党的二十大报告指出:“必须牢固树立和践行绿水青山就是金山银山的理念,站在人与自然和谐共生的高度谋划发展。”“十四五”规划第十一篇“推动绿色发展 促进人与自然和谐共生”要求完善水污染防治流域协同机制。[1]习近平同志在全国生态环境保护大会上也强调:“要始终坚持用最严格制度最严密法治保护生态环境。”这为完善我国海洋环境保护立法指明了方向。

立足于私法与公法两大治理维度,《中华人民共和国民法典》创设了“绿色原则”,规定民事主体从事民事活动,应当有利于节约资源、保护生态环境。新修订的《中华人民共和国海洋环境保护法》(以下简称“《海洋环境保护法》”)的亮点之一为强化入海排污口监管和加强海洋垃圾污染防治,但并未涉及船舶排放垃圾防治与监管制度的创新。

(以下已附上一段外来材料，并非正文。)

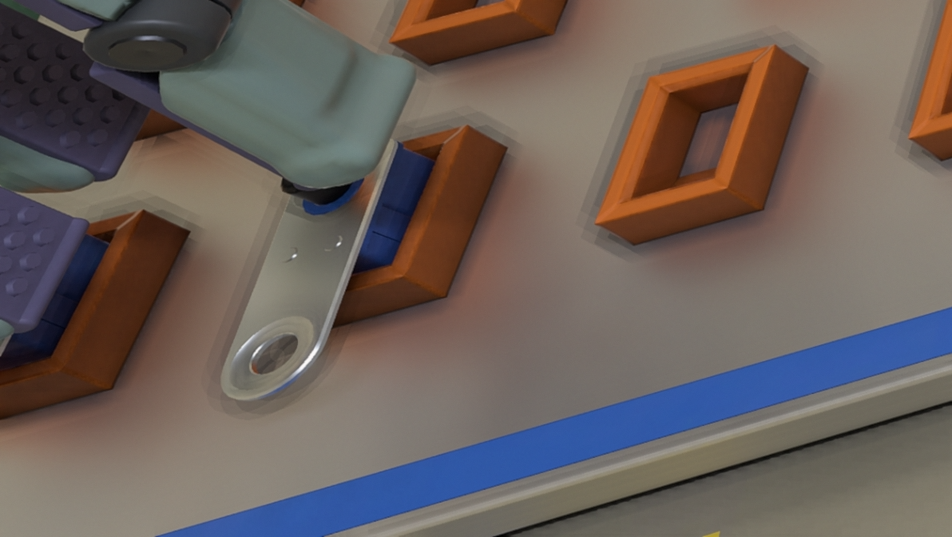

因此,推动船舶垃圾污染防治强制性措施的落地有助于落实“绿色原则”。

立足于国内法与国际法两大治理维度,一方面,我国应持续完善《海洋环境保护法》《中华人民共和国防治船舶污染海洋环境管理条例》(以下简称“《防治船舶污染海洋环境管理条例》”)等国内重要法律法规;另一方面,在“海洋命运共同体”理念的指引下,我国应全面参与联合国框架内海洋治理机制和相关规则的制定,充分重视航运领域的环境污染协作与共同治理,创设航运领域的“绿色原则”,加强“绿色条款”的体系化设计,贡献“绿色航运”的“中国方案”“中国智慧”,从而引领全球海洋生态环境治理体系的构建。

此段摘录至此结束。